Sonia Passuti (TEAM STAWELD BUZZOLAN), vincitrice della Mediofondo: «Avrei voluto fare il lungo ma ero troppo stanca e ho quindi deciso di ascoltare gambe e testa e fare il medio.  Sulla prima salita ho impostato il mio ritmo e piano piano sono andata via. Da lì ho trovato tre ragazzi che nelle discese e nei falsi piani mi hanno dato una mano. Complimenti all’organizzazione che ha presidiato tutti gli incroci ovunque: chapeau alla sicurezza perché adesso si rischia tanto su incroci e strade. Era la prima volta che pedalavo nel Cuneese e devo dire che è veramente spettacolare. Peccato che sia così distante da casa mia! Però complimenti perché le zone sono bellissime e bisognerebbe avere un po’ di tempo per riuscire a venire qui più spesso. Le salite sono stupende, i paesaggi fantastici. Ho visto poi che i cuneesi tengono tantissimo a questo sport, forse riesce a superare la Toscana».

Davide Lauro, organizzatore della 35ª GF Internazionale La Fausto Coppi Officine Mattio: “Una grande promozione per il nostro territorio. Quest’anno poi è successo qualcosa di davvero magico nella storia de La Fausto Coppi. L’edizione è stata vinta per quanto riguarda i podi assoluti maschili da atleti stranieri: dall’olandese Frolichs per la mediofondo, e dal francese Cognet per la granfondo. Questo ci sembra di buon auspicio per i prossimi anni per consolidare l’internazionalità di questo evento”.

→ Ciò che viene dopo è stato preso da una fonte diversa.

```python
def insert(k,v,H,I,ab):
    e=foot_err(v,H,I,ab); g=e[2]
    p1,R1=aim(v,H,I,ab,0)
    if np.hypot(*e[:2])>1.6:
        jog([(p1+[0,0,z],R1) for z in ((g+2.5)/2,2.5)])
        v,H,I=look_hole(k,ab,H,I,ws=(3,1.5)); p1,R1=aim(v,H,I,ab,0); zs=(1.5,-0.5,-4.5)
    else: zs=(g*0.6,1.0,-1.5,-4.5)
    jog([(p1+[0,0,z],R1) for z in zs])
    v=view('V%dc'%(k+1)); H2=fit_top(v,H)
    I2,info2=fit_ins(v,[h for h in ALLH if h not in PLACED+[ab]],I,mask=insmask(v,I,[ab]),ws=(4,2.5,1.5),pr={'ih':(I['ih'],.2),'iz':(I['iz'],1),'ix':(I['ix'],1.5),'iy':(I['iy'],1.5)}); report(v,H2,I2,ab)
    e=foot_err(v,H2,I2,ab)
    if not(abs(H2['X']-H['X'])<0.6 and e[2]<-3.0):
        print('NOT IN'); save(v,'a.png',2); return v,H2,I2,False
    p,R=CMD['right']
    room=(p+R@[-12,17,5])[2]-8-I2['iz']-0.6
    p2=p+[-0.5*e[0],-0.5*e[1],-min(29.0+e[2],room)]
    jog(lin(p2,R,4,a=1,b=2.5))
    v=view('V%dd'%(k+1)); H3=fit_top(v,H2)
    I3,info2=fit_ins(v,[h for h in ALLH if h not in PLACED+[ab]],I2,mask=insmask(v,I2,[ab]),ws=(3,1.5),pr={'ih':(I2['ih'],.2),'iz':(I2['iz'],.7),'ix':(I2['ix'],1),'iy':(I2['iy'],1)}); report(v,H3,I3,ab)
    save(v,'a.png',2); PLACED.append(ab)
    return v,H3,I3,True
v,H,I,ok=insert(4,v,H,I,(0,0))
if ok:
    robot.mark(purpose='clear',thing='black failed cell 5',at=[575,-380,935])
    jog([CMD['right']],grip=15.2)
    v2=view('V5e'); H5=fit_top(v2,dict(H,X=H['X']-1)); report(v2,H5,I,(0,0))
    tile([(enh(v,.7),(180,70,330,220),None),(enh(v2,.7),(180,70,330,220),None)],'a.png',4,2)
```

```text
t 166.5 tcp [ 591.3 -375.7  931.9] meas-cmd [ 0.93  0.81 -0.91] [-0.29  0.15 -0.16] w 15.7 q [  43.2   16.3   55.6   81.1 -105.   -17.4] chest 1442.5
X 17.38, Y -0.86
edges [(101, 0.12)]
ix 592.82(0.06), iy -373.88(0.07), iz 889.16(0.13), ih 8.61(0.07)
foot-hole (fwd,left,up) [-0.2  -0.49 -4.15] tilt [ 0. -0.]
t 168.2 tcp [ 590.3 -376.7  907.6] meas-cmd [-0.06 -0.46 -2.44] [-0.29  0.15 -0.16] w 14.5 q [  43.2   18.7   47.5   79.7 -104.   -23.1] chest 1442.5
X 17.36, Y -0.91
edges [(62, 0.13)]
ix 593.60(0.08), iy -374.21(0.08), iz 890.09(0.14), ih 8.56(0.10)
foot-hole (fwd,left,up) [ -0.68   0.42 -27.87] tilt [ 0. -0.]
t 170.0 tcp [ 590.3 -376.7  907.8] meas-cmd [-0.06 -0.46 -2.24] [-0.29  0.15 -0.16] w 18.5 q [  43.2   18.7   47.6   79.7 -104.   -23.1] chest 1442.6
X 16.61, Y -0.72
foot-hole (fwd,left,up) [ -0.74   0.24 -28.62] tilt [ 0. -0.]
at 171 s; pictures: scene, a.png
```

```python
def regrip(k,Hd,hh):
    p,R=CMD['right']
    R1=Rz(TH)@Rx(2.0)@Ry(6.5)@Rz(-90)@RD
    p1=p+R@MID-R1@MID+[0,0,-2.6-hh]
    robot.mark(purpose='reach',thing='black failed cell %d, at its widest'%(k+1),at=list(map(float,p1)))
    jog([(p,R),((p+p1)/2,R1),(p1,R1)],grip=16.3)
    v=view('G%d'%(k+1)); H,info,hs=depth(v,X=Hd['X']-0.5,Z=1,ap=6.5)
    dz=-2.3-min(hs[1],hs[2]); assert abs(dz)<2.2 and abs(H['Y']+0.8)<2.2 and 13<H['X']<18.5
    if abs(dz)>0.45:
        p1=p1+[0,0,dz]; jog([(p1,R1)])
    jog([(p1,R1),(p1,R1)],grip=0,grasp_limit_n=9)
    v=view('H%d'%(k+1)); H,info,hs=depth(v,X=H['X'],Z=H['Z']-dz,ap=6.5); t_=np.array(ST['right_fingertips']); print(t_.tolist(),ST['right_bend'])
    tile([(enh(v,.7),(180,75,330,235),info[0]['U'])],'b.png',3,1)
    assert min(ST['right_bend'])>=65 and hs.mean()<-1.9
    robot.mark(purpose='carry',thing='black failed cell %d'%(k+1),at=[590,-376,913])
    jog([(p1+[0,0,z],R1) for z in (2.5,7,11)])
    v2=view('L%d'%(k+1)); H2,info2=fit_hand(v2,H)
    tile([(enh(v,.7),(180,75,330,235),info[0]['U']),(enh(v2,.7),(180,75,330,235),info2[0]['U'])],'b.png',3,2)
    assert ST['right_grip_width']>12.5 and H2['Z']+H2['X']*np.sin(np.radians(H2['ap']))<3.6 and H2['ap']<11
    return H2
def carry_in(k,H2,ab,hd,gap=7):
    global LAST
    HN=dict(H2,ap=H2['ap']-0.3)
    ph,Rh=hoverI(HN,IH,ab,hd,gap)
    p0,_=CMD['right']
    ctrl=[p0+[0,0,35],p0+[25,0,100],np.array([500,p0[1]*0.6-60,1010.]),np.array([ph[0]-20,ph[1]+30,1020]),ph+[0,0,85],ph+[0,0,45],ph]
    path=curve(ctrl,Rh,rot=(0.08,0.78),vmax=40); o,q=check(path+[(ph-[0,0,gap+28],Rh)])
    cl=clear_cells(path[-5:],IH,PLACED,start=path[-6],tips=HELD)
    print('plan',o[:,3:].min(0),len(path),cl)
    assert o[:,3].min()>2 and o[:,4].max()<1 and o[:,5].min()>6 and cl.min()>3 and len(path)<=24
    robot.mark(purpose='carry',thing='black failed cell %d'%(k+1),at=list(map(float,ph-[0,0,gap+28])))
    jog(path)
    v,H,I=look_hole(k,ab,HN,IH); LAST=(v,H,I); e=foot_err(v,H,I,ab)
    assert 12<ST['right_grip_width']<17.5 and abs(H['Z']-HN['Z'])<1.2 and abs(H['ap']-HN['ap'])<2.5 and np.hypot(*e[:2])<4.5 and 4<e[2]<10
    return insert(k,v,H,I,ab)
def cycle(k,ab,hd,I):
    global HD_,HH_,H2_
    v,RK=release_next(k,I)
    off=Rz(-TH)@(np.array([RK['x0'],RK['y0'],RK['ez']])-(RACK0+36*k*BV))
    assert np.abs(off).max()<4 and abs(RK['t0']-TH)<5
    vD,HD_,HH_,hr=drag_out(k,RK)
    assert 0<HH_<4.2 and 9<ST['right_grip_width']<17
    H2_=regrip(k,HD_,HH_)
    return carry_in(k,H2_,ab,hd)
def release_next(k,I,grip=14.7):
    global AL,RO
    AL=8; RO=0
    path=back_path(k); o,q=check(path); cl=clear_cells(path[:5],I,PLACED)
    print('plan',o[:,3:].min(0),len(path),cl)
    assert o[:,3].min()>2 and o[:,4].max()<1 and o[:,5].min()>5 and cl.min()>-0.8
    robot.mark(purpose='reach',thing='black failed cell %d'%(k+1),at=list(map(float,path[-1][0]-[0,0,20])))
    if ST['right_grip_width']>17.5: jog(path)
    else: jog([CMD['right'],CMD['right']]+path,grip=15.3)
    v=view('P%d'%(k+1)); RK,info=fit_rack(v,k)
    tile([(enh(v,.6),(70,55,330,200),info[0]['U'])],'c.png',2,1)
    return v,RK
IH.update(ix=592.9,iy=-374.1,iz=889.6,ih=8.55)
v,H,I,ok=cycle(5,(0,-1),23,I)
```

Emma Mana, organizzatrice della 35ª GF Internazionale La Fausto Coppi Officine Mattio: “Siamo entusiasti di questa 35esima edizione per il numero raggiunto di iscritti: abbiamo superato i 2.300 da oltre 36 nazioni. Più del 20% dei nostri iscritti viene dall’estero! Una grande promozione per il nostro territorio”. 

GLI EVENTI E IL PRE GARA
La Granfondo, la Mediofondo e il Fauniera Classic sono state il cuore di un evento che ha avuto numerosi eventi collaterali trasformandosi in una vera e propria festa per gli appassionati della bicicletta. Nel lungo weekend di gara iniziato già giovedì 27 giugno, si sono svolte diverse iniziative, a partire dalla Teobike che venerdì ha dato il via ufficiale agli eventi. È una pedalata in città con protagonisti i bambini (da 6 a 12 anni) con partner Balocco Spa che ha donato ad ogni ragazzino una maglia da bici celebrativa dell’evento. La “Gravellata del Commissario”, guidata dall’ex professionista Marco Saligari e Bimbinsella, la gimcana riservata ai bambini dai 3 ai 6 accompagnati da istruttori sono state al centro della giornata di sabato. Domenica, contemporaneamente alla gara, si è tenuta La Fausto Coppi Mangia & Pedala organizzata in collaborazione con Coldiretti e Bicingiro Cuneo, una pedalata alla scoperta del territorio e dei sapori del capoluogo della Provincia Granda.
Infine, unico nel suo genere l’ECO TEAM de LA FAUSTO COPPI OFFICINE MATTIO, un team di 5 ragazzi, ha battuto con le e-bike tutto il percorso della maratona, raccogliendo rifiuti, cartacce e bottigliette lasciate sul tracciato.

IL PERCORSO
Anche quest’anno i partecipanti della Granfondo Internazionale La Fausto Coppi Officine Mattio si sono misurati sui due tracciati classici: quello della Granfondo da 177 km con 4125 metri di dislivello e quello della Mediofondo da 111 km con 2510 metri di dislivello. La novità di quest’anno è stato il tracciato non competitivo e senza classifica del Fauniera Classic, 100 km con 2180 metri di dislivello. Le valli cuneesi attraversate durante la prova da 177 km sono state cinque: Varaita, Maira, Grana, Gesso e Stura. A un quarto di secolo dall’impresa di Marco Pantani al Giro d’Italia del 1999, i 2481 metri del Colle Fauniera sono stati la Cima Coppi dell’evento. Il binomio fra questa iconica salita e la tradizione di una manifestazione nata alla fine degli anni Ottanta fa della Granfondo Internazionale La Fausto Coppi Officine Mattio uno degli eventi più amati del calendario granfondistico internazionale.